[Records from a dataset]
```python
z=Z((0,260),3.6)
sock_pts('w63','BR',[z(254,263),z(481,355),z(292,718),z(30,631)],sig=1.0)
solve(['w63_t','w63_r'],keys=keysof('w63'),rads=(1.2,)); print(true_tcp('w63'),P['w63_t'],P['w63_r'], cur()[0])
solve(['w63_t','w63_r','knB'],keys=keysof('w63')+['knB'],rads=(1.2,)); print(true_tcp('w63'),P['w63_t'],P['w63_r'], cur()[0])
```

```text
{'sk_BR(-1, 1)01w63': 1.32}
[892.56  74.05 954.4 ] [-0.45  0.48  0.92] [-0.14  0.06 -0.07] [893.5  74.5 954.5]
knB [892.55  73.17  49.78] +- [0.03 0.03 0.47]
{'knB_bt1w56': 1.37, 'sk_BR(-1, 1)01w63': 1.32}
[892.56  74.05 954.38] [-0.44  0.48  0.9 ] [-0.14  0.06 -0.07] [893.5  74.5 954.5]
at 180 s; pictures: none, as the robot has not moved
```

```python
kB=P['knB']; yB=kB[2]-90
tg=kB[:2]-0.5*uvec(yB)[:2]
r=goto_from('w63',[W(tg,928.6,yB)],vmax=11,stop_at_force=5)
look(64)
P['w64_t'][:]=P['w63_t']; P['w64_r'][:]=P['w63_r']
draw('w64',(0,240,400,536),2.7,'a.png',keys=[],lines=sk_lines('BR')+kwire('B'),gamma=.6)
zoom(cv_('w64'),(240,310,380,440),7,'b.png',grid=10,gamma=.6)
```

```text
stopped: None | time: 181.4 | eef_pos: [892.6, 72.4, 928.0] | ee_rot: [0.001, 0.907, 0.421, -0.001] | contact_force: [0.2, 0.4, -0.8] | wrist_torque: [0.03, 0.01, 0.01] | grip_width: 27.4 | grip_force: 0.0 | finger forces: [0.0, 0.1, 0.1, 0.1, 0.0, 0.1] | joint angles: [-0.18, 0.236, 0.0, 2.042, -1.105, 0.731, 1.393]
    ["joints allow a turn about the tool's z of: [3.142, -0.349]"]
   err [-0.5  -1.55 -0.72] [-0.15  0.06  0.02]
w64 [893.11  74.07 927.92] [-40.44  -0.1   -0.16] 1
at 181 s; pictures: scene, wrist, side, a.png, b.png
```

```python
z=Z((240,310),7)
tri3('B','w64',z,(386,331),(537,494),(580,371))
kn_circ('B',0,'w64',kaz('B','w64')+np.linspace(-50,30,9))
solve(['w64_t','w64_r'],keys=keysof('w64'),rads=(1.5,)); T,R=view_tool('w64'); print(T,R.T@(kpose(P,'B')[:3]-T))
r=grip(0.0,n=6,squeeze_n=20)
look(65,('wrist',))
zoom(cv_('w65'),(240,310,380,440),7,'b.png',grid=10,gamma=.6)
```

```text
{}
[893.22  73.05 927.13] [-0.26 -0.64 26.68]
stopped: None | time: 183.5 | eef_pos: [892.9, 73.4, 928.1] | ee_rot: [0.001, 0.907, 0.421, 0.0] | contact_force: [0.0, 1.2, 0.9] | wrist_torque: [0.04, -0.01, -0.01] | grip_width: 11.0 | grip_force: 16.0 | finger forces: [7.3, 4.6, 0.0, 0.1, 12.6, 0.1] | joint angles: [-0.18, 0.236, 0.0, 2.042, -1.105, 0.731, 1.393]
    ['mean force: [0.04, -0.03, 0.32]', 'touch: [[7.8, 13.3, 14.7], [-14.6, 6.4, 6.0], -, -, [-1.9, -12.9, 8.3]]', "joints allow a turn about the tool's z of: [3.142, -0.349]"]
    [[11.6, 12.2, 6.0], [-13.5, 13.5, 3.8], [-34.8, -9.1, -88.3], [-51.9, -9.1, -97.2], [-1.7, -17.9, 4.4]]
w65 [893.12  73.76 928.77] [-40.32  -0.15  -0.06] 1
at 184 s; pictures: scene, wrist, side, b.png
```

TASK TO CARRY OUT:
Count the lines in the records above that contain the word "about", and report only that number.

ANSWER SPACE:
2